6.4 Critical evaluation and benchmarking of biogenic nanocatalysts

A critical evaluation of the current landscape reveals that while biogenic synthesis offers a sustainable alternative to traditional methods, the field is characterized by a fragmented approach to performance benchmarking. Robust evaluation frameworks, such as those provided by Roy et al. (2021), demonstrate that fungi often provide superior surface area through mycelial structures and enhanced particle uniformity, whereas algal systems excel in synthesis speed.3 For instance, specific bacterial platforms have demonstrated high efficacy in environmental remediation, achieving up to 83.90% removal of Congo red dye using copper nanoparticles synthesized via Escherichia sp.3 However, these unique properties are often offset by significant challenges in process control, including time-consuming culturing processes and inherent difficulties in regulating nanoparticle shape, size, and distribution across different biological scaffolds.3

The primary barrier to establishing biogenic nanocatalysts as a standardized technology is the intrinsic variability of microbiological systems, which complicates the reproducibility of physicochemical characteristics.22 Synthesis mechanisms differ significantly even within the same species, as parameters such as pH, temperature, and precursor concentration dramatically alter the resulting nanoparticle properties.73 This lack of protocol standardization undermines the ability to conduct systematic performance comparisons. Furthermore, the literature exhibits major deficiencies in several areas essential for rigorous evaluation: there is a notable absence of quantitative catalytic performance comparisons with conventional catalysts using standardized metrics, a lack of cost-per-unit-activity economic benchmarking, and a deficiency in long-term stability studies under actual operational conditions.3

Also, the lack of comprehensive lifecycle assessments and standardized testing protocols for catalytic activity assessment prevents a meaningful comparison between biogenic and conventional synthesis routes. While biogenic nanoparticles synthesized without high-temperature treatments or additional chemicals present a real alternative to traditional physical and chemical methods, their evolution from laboratory curiosities to industrial solutions is hindered by underdeveloped catalytic benchmarking.73 Future advancements in the field necessitate the development of quantitative performance metrics and systematic optimization studies that transcend application-specific data to enable a rigorous assessment of biogenic nanocatalysts against state-of-the-art synthetic alternatives.3 A further limitation lies in the lack of standardized normalization metrics for catalytic activity. In many studies, performance is reported based on the total mass of the bio-organic composite rather than the actual active metal content or accessible active sites. This complicates direct comparison with conventional catalysts, where activity is typically normalized to metal loading or surface area. Additionally, the presence of the bio-capping layer (protein corona) introduces uncertainties in long-term catalytic stability, as its structural integrity under operational conditions (e.g., elevated temperatures or electrochemical potentials) remains insufficiently characterized. These factors collectively hinder the ability to conclusively determine whether biogenic catalysts outperform synthetic analogues under equivalent conditions. To provide a balanced comparison, Table 14 summarises key differences between biogenic and conventional synthetic nanocatalysts based on general trends reported in the literature, rather than direct one-to-one quantitative comparisons. The comparisons presented are derived from a synthesis of multiple studies and are intended to highlight general characteristics rather than direct one-to-one quantitative comparisons under identical experimental conditions. Variations may arise due to differences in catalyst composition, synthesis protocols, and testing environments.

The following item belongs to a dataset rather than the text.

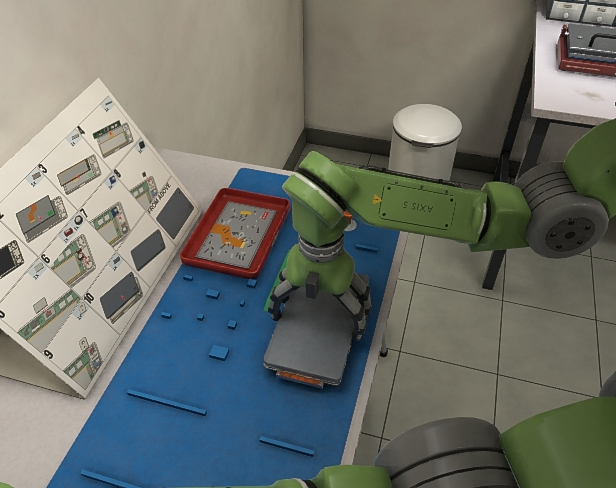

Table 14 Comparative overview of biogenic and conventional synthetic nanocatalysts based on reported literature trends
Feature/metric Biogenic nanocatalysts (bacteria/fungi/algae) Conventional synthetic nanocatalysts Representative sources
Synthesis conditions Typically conducted under ambient temperature and pressure using biological reducing agents; minimal use of toxic chemicals Often require elevated temperatures, pressures, and chemical reductants 3 and 73
Particle size & morphology control Strongly influenced by microbial species, metabolic activity, and synthesis conditions; size and morphology may vary across systems Highly controlled using established physicochemical methods with tunable size and shape 3 and 22
Catalytic performance Reported to be effective across environmental and energy applications, though performance varies depending on system and conditions Typically optimized for high activity, selectivity, and stability under controlled conditions 3 and 73
Activity normalization Often reported based on total catalyst mass or composite material; limited standardization across studies Commonly normalized to metal loading, surface area, or active site density General literature trend (discussed in this review)
Reproducibility Can be affected by biological variability, including strain differences and growth conditions Generally high due to standardized synthesis protocols and controlled environments 22
Surface functionalization Naturally capped with biomolecules (e.g., proteins, polysaccharides), influencing stability and selectivity Typically ligand-engineered or uncapped surfaces depending on application 2 and 15
Stability and durability Often stable under mild conditions, though long-term stability under harsh catalytic environments remains under investigation Generally well-characterized and stable under a wide range of operating conditions 2 and 3
Scalability Scale-up is challenging due to biological process control, downstream processing, and variability Established large-scale production methods with industrial integration 3 and 22


7 Process development and technoeconomic scaling

The transition of biogenic nanocatalysis from milligram-scale laboratory synthesis to large-scale industrial production remains a major barrier to commercial deployment.34 Unlike conventional inorganic synthesis routes, biogenic processes are governed by microbial metabolism, enzymatic activity, and physiological stability, introducing additional complexity in process control.74 Scaling these systems requires maintaining consistent nanoparticle morphology, surface chemistry, and catalytic performance across increasing production volumes. This necessitates precise control over multiple interdependent parameters, including physicochemical conditions (e.g., pH, dissolved oxygen, and nutrient supply), hydrodynamics and mass transfer (e.g., mixing intensity and shear stress), and biological variability associated with microbial growth and secretome composition.17,22,34 In particular, achieving reproducibility remains a significant challenge due to polydispersity and variability in bio-capping layers across batches.22,75

For biogenic nanocatalysts to compete with established industrial processes, technoeconomic analysis (TEA) is essential. Reported trends in the literature suggest that biogenic synthesis routes can reduce capital expenditure (CAPEX) relative to conventional catalytic systems, primarily due to the elimination of high-temperature, high-pressure reactors and energy-intensive infrastructure.76 However, operating expenditure (OPEX) remains strongly influenced by the cost of culture media, downstream processing, and bioreactor operation, which can limit large-scale economic feasibility.22

From a sustainability perspective, process intensification strategies, particularly the use of continuous-flow bioreactors, have been proposed to improve space-time yield and reduce the environmental factor (E-factor). Studies suggest that bio-based catalytic systems may achieve significantly lower E-factors compared to conventional chemical synthesis routes, especially when waste-derived feedstocks such as agricultural residues or industrial effluents are utilised as carbon sources.15,77 These approaches not only enhance resource efficiency but also align with circular economy principles.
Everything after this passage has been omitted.